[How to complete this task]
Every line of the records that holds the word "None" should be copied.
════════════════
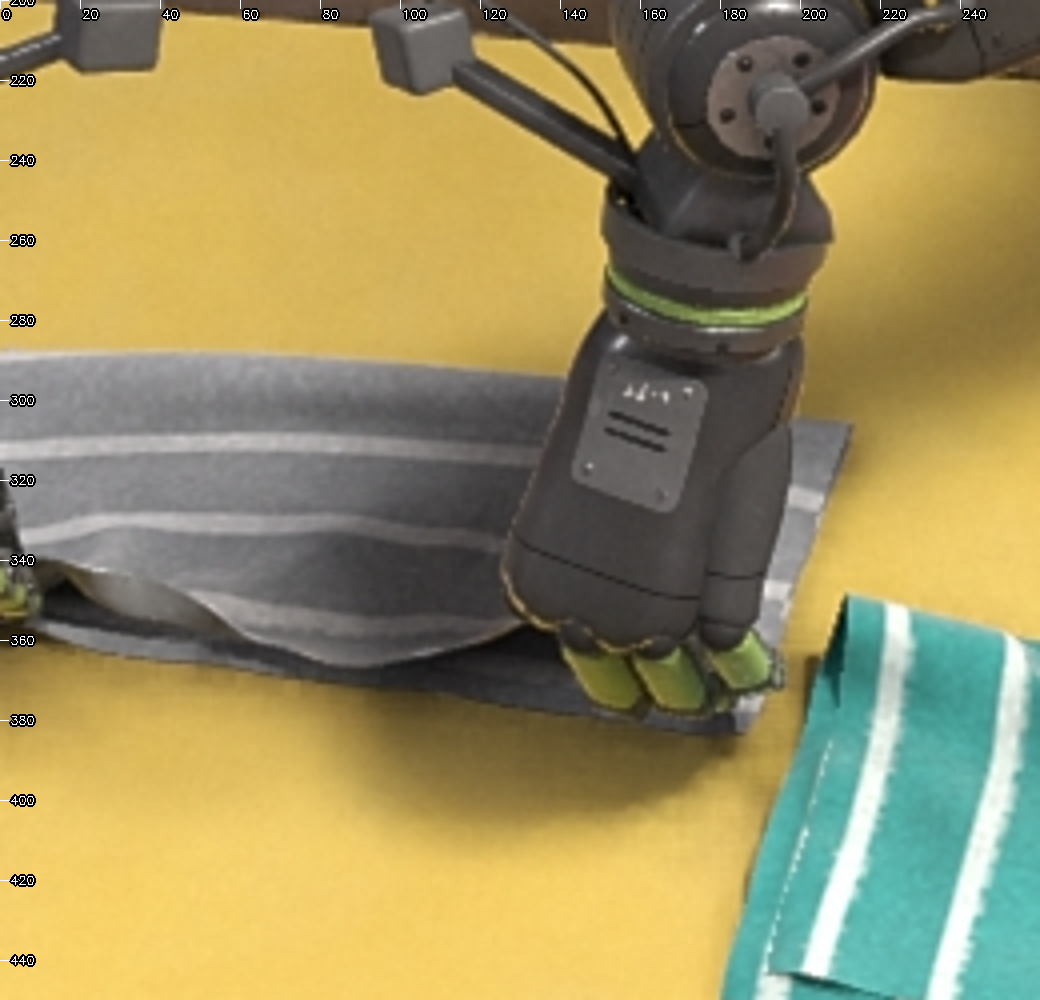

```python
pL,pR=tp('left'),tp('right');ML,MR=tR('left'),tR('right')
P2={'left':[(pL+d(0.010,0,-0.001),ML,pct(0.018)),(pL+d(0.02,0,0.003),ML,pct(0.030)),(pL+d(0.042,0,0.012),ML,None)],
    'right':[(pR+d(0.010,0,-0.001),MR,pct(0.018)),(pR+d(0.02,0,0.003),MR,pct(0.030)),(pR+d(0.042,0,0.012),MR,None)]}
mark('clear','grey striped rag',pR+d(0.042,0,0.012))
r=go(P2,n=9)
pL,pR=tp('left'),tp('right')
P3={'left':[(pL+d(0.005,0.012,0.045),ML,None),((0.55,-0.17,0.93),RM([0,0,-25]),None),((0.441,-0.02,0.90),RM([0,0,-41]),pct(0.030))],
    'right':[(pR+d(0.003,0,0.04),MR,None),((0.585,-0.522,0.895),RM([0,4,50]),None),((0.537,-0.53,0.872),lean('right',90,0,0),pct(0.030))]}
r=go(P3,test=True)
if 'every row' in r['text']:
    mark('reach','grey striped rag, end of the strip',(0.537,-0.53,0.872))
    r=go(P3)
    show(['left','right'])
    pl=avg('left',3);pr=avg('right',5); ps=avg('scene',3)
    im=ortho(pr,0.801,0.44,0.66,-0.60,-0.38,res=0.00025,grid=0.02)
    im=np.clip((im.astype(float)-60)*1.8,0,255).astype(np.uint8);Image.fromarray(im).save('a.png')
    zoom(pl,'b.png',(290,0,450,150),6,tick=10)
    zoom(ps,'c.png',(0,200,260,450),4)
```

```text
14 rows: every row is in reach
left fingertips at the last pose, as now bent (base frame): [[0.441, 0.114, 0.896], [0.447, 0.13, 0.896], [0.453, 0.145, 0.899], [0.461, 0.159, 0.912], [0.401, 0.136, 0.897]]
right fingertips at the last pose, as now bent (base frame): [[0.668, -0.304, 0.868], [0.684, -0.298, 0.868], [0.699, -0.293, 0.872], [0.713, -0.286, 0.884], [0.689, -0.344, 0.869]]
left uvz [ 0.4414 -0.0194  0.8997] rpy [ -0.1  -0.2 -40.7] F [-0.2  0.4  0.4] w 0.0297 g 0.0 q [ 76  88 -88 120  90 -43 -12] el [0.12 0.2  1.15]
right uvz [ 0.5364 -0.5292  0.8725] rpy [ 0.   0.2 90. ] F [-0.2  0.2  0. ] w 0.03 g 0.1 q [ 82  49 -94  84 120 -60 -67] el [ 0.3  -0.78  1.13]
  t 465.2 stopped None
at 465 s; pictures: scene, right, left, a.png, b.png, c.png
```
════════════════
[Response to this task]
P2={'left':[(pL+d(0.010,0,-0.001),ML,pct(0.018)),(pL+d(0.02,0,0.003),ML,pct(0.030)),(pL+d(0.042,0,0.012),ML,None)],
    'right':[(pR+d(0.010,0,-0.001),MR,pct(0.018)),(pR+d(0.02,0,0.003),MR,pct(0.030)),(pR+d(0.042,0,0.012),MR,None)]}
P3={'left':[(pL+d(0.005,0.012,0.045),ML,None),((0.55,-0.17,0.93),RM([0,0,-25]),None),((0.441,-0.02,0.90),RM([0,0,-41]),pct(0.030))],
    'right':[(pR+d(0.003,0,0.04),MR,None),((0.585,-0.522,0.895),RM([0,4,50]),None),((0.537,-0.53,0.872),lean('right',90,0,0),pct(0.030))]}
  t 465.2 stopped None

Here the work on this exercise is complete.